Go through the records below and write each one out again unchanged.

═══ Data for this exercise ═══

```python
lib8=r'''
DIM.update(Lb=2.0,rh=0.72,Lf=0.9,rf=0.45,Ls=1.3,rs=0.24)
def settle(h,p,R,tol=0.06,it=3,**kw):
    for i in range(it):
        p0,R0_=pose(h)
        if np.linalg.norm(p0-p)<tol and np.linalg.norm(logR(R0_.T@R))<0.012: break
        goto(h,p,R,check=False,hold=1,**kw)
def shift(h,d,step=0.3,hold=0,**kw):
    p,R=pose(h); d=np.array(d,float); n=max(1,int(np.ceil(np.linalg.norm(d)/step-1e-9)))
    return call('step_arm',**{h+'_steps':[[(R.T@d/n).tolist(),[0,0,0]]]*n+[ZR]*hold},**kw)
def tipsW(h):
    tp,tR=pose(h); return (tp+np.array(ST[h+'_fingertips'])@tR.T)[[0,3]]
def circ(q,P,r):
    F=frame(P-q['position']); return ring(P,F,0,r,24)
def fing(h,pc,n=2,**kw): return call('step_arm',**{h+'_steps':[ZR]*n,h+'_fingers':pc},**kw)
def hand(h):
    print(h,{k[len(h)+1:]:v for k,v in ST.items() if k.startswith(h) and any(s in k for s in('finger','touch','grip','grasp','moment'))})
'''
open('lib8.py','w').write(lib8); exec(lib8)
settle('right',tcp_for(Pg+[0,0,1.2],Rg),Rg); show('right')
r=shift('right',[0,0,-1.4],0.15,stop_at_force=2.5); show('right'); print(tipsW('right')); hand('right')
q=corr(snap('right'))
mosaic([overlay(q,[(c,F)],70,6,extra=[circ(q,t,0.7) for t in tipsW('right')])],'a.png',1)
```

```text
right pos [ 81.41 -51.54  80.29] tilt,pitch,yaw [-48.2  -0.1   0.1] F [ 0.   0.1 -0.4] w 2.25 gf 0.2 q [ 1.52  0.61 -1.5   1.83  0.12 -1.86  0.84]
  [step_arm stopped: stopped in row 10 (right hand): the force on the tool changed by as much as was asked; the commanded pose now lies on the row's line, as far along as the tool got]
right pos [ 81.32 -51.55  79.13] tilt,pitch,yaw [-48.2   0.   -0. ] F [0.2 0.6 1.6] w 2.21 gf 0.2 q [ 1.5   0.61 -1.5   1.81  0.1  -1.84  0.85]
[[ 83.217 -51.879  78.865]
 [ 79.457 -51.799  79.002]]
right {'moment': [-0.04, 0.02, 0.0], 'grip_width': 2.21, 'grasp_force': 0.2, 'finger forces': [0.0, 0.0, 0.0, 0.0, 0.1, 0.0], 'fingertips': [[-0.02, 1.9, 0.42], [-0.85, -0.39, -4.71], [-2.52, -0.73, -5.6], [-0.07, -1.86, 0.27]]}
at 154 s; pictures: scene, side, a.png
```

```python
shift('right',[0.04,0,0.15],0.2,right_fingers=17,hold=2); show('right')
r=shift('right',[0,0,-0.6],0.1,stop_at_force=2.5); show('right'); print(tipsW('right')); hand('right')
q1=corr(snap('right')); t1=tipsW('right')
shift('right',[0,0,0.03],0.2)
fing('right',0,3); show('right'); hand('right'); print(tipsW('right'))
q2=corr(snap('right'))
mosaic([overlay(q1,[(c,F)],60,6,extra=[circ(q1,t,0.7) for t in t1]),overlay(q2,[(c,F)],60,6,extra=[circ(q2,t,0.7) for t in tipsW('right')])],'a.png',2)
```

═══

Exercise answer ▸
```python
lib8=r'''
DIM.update(Lb=2.0,rh=0.72,Lf=0.9,rf=0.45,Ls=1.3,rs=0.24)
def settle(h,p,R,tol=0.06,it=3,**kw):
    for i in range(it):
        p0,R0_=pose(h)
        if np.linalg.norm(p0-p)<tol and np.linalg.norm(logR(R0_.T@R))<0.012: break
        goto(h,p,R,check=False,hold=1,**kw)
def shift(h,d,step=0.3,hold=0,**kw):
    p,R=pose(h); d=np.array(d,float); n=max(1,int(np.ceil(np.linalg.norm(d)/step-1e-9)))
    return call('step_arm',**{h+'_steps':[[(R.T@d/n).tolist(),[0,0,0]]]*n+[ZR]*hold},**kw)
def tipsW(h):
    tp,tR=pose(h); return (tp+np.array(ST[h+'_fingertips'])@tR.T)[[0,3]]
def circ(q,P,r):
    F=frame(P-q['position']); return ring(P,F,0,r,24)
def fing(h,pc,n=2,**kw): return call('step_arm',**{h+'_steps':[ZR]*n,h+'_fingers':pc},**kw)
def hand(h):
    print(h,{k[len(h)+1:]:v for k,v in ST.items() if k.startswith(h) and any(s in k for s in('finger','touch','grip','grasp','moment'))})
'''
open('lib8.py','w').write(lib8); exec(lib8)
settle('right',tcp_for(Pg+[0,0,1.2],Rg),Rg); show('right')
r=shift('right',[0,0,-1.4],0.15,stop_at_force=2.5); show('right'); print(tipsW('right')); hand('right')
q=corr(snap('right'))
mosaic([overlay(q,[(c,F)],70,6,extra=[circ(q,t,0.7) for t in tipsW('right')])],'a.png',1)
```

```text
right pos [ 81.41 -51.54  80.29] tilt,pitch,yaw [-48.2  -0.1   0.1] F [ 0.   0.1 -0.4] w 2.25 gf 0.2 q [ 1.52  0.61 -1.5   1.83  0.12 -1.86  0.84]
  [step_arm stopped: stopped in row 10 (right hand): the force on the tool changed by as much as was asked; the commanded pose now lies on the row's line, as far along as the tool got]
right pos [ 81.32 -51.55  79.13] tilt,pitch,yaw [-48.2   0.   -0. ] F [0.2 0.6 1.6] w 2.21 gf 0.2 q [ 1.5   0.61 -1.5   1.81  0.1  -1.84  0.85]
[[ 83.217 -51.879  78.865]
 [ 79.457 -51.799  79.002]]
right {'moment': [-0.04, 0.02, 0.0], 'grip_width': 2.21, 'grasp_force': 0.2, 'finger forces': [0.0, 0.0, 0.0, 0.0, 0.1, 0.0], 'fingertips': [[-0.02, 1.9, 0.42], [-0.85, -0.39, -4.71], [-2.52, -0.73, -5.6], [-0.07, -1.86, 0.27]]}
at 154 s; pictures: scene, side, a.png
```

```python
shift('right',[0.04,0,0.15],0.2,right_fingers=17,hold=2); show('right')
r=shift('right',[0,0,-0.6],0.1,stop_at_force=2.5); show('right'); print(tipsW('right')); hand('right')
q1=corr(snap('right')); t1=tipsW('right')
shift('right',[0,0,0.03],0.2)
fing('right',0,3); show('right'); hand('right'); print(tipsW('right'))
q2=corr(snap('right'))
mosaic([overlay(q1,[(c,F)],60,6,extra=[circ(q1,t,0.7) for t in t1]),overlay(q2,[(c,F)],60,6,extra=[circ(q2,t,0.7) for t in tipsW('right')])],'a.png',2)
```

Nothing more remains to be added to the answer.